2. Give customers the choice of whether they want their daily transactions to post in order from smallest to largest, or from largest to smallest. This is a small thing that Citizens Bank, and probably other banks as well, do to squeeze as much money as possible out of customers who are really struggling.

Here's an example that illustrates why I want these changes. There was a week during which I made a math error in balancing my checkbook. It was an honest mistake, and it resulted in my thinking I had about a hundred bucks more than I did.

I wrote my rent check, and on the night it posted, there were also about 8 tiny purchases that posted, averaging about $2 each (coffees). The total amount posting was approximately $1,600, and the available balance was, due to my error, approximately $1,500.

Citizens Bank could have cleared all 8 small purchases and overdrawn my account with the 9th purchase--the rent check for $1,575 (by the way, here in Boston, that's not a lot). It would be very easy to run the system in a pro-customer way, as I'm describing. But then Citizen's Bank wouldn't be able to wring every possible cent out of me.

What Citizens actually did was post the rent check first--the largest item--so that it immediately overdrew the account. Then all other 8 items posted as overdrawn, too. My account was approximately negative $100.

I could have remedied this the next day with the cash in my purse, but then Citizens Bank assessed its tremendous fees: $39 for each of the 9 items. $351. Plus the $100 error I'd made, my account was then overdrawn by $451, mostly because of an honest mistake I'd made, and subsequent purchases to the tune of $30 (the 8 tiny purchases responsible for almost all the fees).

Do you think that I was able to come up with $451 before the automated bills set to debit from my account (electric bill, phone bill, student loan etc.) posted? Of course I was not. (Another customer might have then been sucked into payday lending, but at least I did not go down that horrible path). However, I accumulated more fees and more overdrawn items before I finally got my next paycheck, every penny of which was necessary to pay off Citizens Bank's fees, leaving me with no money for food or gas for another 2 weeks, and sinking farther into a hole because of one, tiny honest error. Citizens Bank counts on this. They want this to happen to their customers.

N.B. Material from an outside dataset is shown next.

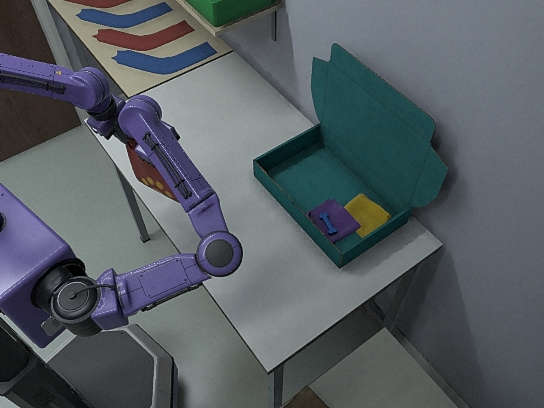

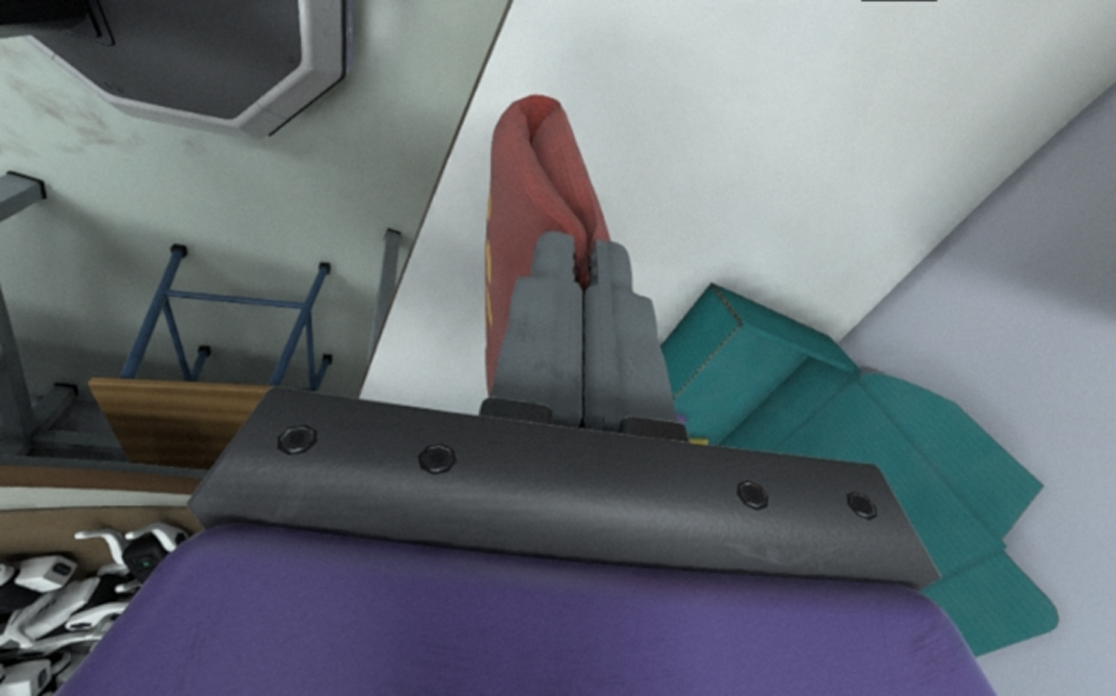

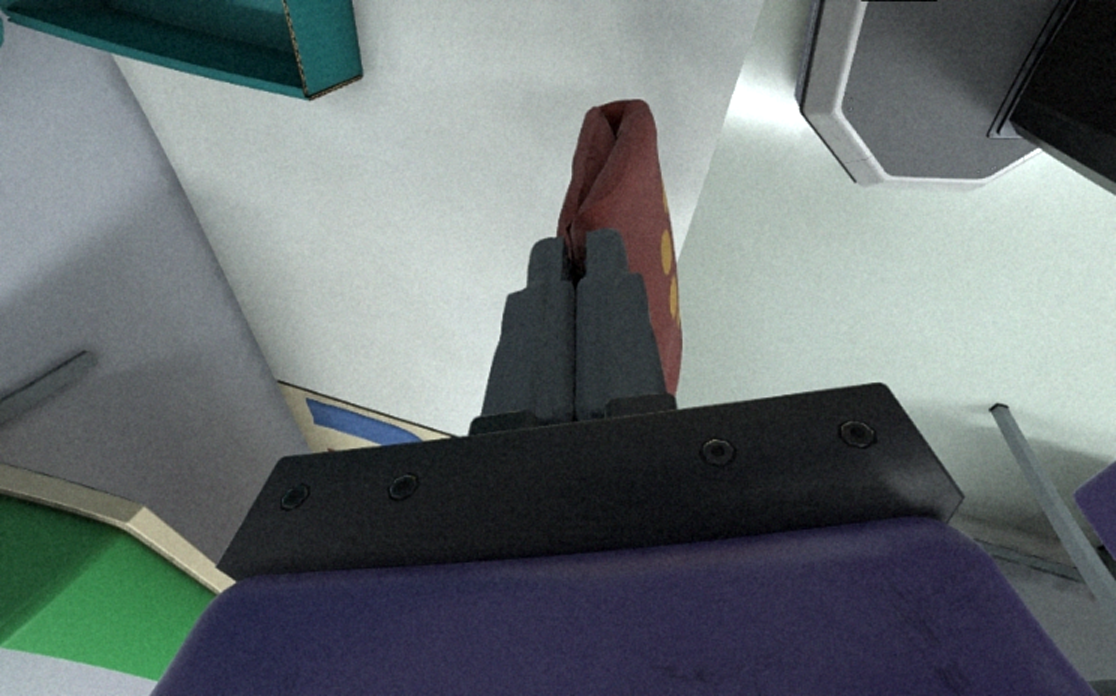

If they wanted it not to happen to their customers, they wouldn't charge $451 for $30 in mistaken over-spending. They would make changes to the way they assess fees, and they would be willing to listen when customers call their customer service line, as I did, to ask for mercy and forgiven fees in an instance like mine. But they are implacable. They truly do not care.

I firmly believe that if there is an afterlife, there is a special place reserved for the people who dream up and implement predatory an abusive structures like the fee scheme at Citizen's Bank. But consumers need and deserve some protections and justice in the here and now.

Why not offer bank customers the same protections from this kind of predatory behavior that are currently being extended to credit customers?

Here's another idea of my own:
If a delinquent credit card debt is sold to a debt collection agency for pennies on the dollar, limit the amount of debt that the collector can attempt to collect to the actual outstanding debt due to purchases and regular instance.

Here's why:

A majority of delinquent credit card debt is on accounts that had predatory credit terms to begin with. Many of these accounts had credit limits as low as $300, but balances of $550 or $700 or in some cases even over $1,000.

This is what I call "invented debt." The vast majority of the debt is just fees--fees that may not even be legal to impose under current laws. During the time the account was active, the account holder might have purchased a grand total of, let's say, $500 worth of stuff, and paid a total of $800 to the credit card company. But due to the card's predatory and deceptive terms, the account is constantly accruing fees that push it farther and farther over the limit.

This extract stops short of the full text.